I am currently using an internal hard drive to store my backups created by the Windows Server 2012 Microsoft backup. The backup drive is configured as a raid 5.

In the event windows crashes or something happens to the operating system that prevents me from booting normally, will the Microsoft backup software give me the option to restore from this drive?


A backup is not complete until the restore is tested. Nobody can answer this question for you. You must do it.

  1. Pull out the OS drive
  2. Put in a new blank drive
  3. Follow your restore procedure

If you have trouble doing this you should consider buying a backup and restore product that supports bare metal restore.

NOTE: You should keep your backups on an external system and test the restores on a test PC or VM. What would you do if something happened to that computer? It contains all the backups of itself. (Single point of failure)

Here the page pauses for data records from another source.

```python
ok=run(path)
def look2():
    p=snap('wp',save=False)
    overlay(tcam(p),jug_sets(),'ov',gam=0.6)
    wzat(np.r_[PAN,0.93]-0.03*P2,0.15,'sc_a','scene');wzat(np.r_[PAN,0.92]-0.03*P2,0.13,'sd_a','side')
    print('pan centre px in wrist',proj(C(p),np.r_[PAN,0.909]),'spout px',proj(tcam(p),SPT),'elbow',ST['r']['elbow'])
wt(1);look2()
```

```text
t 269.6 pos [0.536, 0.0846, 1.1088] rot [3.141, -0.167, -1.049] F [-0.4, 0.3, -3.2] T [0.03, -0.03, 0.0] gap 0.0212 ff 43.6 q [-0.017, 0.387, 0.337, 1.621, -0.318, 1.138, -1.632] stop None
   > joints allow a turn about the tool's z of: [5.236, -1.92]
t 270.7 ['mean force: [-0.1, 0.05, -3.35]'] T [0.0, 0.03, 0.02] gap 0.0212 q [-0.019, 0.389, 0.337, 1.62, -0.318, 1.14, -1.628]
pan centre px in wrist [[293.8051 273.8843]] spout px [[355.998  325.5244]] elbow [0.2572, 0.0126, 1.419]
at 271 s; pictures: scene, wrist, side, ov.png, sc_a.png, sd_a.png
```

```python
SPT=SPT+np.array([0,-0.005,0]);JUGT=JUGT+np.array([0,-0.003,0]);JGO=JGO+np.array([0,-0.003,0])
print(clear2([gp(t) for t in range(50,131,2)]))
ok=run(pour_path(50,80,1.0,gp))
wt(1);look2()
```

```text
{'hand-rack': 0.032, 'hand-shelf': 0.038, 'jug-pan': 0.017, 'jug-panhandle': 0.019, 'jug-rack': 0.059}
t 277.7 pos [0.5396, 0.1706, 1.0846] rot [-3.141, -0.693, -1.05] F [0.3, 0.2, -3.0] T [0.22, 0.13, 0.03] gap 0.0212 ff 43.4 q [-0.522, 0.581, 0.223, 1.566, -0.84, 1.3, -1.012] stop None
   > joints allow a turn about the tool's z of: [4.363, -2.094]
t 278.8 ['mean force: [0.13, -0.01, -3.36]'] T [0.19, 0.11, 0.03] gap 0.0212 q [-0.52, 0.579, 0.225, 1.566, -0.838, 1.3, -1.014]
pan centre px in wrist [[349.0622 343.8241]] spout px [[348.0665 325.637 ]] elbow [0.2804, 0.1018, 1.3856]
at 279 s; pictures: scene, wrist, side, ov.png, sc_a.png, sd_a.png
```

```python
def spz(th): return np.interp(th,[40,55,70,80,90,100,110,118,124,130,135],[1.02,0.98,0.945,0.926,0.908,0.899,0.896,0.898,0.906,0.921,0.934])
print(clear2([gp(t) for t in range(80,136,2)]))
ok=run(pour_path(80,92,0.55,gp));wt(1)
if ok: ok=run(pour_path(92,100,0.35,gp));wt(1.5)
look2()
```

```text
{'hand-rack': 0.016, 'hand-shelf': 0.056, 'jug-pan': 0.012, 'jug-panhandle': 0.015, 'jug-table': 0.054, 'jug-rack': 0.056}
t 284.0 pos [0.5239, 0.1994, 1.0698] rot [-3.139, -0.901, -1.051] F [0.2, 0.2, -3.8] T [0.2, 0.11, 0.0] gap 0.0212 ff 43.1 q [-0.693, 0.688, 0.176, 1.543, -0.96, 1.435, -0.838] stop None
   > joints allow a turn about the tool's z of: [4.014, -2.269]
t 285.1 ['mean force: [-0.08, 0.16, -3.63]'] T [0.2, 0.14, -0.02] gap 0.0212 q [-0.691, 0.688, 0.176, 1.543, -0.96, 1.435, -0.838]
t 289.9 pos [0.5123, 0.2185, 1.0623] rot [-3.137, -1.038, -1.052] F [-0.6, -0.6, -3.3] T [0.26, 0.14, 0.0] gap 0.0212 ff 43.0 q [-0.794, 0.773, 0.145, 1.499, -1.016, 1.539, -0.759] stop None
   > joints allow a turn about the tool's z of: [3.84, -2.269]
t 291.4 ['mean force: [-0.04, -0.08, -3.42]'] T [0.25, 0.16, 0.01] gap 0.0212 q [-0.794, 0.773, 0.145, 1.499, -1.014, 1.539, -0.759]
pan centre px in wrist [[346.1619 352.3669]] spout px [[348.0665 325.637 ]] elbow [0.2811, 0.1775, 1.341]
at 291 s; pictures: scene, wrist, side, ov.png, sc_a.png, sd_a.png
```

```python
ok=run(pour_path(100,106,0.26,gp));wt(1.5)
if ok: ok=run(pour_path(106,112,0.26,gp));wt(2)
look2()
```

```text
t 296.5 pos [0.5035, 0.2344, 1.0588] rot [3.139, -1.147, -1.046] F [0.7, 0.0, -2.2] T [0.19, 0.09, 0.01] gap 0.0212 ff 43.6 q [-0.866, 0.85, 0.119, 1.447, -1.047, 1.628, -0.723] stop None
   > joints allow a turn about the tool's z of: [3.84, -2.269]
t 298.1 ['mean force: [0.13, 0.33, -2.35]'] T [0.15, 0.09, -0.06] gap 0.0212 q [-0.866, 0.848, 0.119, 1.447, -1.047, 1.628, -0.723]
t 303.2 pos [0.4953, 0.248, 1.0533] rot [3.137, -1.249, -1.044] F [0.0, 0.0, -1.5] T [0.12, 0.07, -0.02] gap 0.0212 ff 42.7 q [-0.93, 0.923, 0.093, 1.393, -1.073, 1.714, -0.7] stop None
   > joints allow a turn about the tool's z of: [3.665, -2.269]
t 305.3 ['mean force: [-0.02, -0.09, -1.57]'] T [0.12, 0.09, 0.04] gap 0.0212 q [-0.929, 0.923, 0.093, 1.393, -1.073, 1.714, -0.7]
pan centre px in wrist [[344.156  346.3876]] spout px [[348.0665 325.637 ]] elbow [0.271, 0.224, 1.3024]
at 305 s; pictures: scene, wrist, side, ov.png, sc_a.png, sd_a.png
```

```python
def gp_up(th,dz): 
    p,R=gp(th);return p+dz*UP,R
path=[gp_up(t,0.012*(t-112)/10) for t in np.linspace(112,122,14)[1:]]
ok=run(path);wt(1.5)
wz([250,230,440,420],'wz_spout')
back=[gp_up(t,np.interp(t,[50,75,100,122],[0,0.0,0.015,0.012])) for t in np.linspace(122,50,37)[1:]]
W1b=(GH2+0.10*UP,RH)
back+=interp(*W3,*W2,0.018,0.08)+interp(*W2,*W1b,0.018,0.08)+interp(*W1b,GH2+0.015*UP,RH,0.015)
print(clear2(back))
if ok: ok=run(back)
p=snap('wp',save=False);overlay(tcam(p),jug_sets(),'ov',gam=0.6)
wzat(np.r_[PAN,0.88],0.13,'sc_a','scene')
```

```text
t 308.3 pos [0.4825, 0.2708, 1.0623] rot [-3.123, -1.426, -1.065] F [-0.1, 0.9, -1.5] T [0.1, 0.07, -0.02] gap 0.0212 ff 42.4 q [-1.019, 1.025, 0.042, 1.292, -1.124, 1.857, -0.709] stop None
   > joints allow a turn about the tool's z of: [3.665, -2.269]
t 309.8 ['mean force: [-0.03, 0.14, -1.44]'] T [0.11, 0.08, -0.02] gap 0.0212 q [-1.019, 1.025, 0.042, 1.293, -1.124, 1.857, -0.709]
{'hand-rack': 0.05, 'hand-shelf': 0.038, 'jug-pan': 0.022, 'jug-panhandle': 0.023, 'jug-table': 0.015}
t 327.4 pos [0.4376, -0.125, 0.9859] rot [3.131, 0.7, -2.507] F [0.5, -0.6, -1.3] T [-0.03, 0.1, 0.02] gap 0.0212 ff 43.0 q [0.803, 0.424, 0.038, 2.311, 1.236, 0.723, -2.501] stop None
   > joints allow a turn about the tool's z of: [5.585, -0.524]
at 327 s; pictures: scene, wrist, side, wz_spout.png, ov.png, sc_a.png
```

  • Hello, got that. Will do a restore test. Also Our IT department by mistake ordered a wd my cloud drive. Which is not supported by windows as image backup for our data is around 400 GB. It cannot be backed up over network. We will have to buy a NAS specially for this purpose. – Sab.M Nov 20 '17 at 7:21

Any kind of RAID (>0) provides redundant fail-over for hard disk failure only - it's no backup. When the operation system is damaged the array will not help you in any way.

You may be looking for disaster recovery which very often is accomplished by image backup.

  • Hello, the raid array used is for back up only, just that the array is inside the same server. But physically separate from os installed array – Sab.M Nov 20 '17 at 7:28
  • @Sab.M I'd rethink this as well - when the server is inoperable there's no way to get to the backup. Additionally, ransom malware encrypts all data it can find - you should make your backup independent of your primary location and restrict access to it. – Zac67 Nov 20 '17 at 11:56

As long as you have your setup disc, you should be able to boot from that and use the recovery tools on the disc to recover from whatever backup media you chose to save your backups.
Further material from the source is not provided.